Entre 2017 et 2021, Manuela Marques a séjourné à plusieurs reprises dans une île de l’Archipel des Açores, poursuivant son étude des phénomènes naturels. Le fruit de ces résidences a fait l’objet il y a trois ans d’une triple exposition à Lisbonne, au Havre et à Kerguéhennec [en Bretagne]. En 2023, elle avait déjà montré un choix d’œuvres chez Anne Barrault sous le titre « Répliques » ; elle en offre un nouveau avec « Vortex », très différent dans l’accrochage, comme une autre écriture. À droite en entrant, figure la photo d’un homme vu d’assez près qui fixe pourtant l’objectif comme s’il se trouvait importuné. Sur le mur qui lui fait face, on voit deux mains masculines qui, à contre-jour, s’élèvent vers le ciel, en un geste qui pourrait être de célébration. Entre ces deux photos isolées, Manuela Marques a constitué un mur d’images de dimensions variées qui peuvent se lire comme un carnet de notes, ou les épisodes d’un récit. Les choix de cadrage, l’alternance du point de vue d’un sujet et du point de vue neutre, le choix de donner par le format plus d’importance à une statuette sous un globe de verre qu’à une vue aérienne, ou de photographier le bleu sombre de l’océan comme une matière et une texture ; la présence d’une tête de femme disparaissant sous sa chevelure ou de deux mains qui portent vers nous une pierre volcanique ; tous ces éléments suggèrent une expérience forte, presque initiatique.

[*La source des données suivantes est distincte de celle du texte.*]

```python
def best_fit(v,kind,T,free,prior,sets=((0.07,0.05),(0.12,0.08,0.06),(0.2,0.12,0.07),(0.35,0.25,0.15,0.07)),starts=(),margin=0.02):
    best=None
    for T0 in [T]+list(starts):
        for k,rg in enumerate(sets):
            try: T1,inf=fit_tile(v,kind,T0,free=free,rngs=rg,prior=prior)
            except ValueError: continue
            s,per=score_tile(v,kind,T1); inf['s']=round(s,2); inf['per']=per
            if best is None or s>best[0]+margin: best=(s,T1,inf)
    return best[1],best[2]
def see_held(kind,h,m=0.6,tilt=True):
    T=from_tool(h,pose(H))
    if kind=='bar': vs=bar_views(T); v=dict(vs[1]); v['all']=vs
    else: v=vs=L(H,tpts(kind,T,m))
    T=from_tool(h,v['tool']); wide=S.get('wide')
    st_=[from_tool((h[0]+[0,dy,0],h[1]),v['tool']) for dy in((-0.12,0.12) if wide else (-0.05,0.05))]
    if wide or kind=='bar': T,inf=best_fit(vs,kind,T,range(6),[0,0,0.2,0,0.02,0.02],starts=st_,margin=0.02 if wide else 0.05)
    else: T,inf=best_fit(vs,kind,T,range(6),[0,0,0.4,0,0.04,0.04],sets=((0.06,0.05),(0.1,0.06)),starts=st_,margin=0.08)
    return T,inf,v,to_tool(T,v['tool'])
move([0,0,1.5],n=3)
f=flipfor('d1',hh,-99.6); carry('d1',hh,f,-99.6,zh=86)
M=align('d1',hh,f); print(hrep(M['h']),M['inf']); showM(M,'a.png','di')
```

Dans la deuxième salle, s’offre un autre jeu d’échelle et de formes avec, se faisant face, un diptyque de vues de nuages renversé à la verticale, et quatre grandes photos d’une tonalité brune, presque abstraites et que l’on peine à identifier. Il s’agit d’archives du centre de surveillance sismique de Ponta Delgada, des papiers noirs de fumée conservant la trace d’une secousse tellurique majeure.

Dans la petite pièce du fond passe Vortex, une boucle de quelques secondes qui fait du passage d’un tourbillon de fumée un mouvement perpétuel.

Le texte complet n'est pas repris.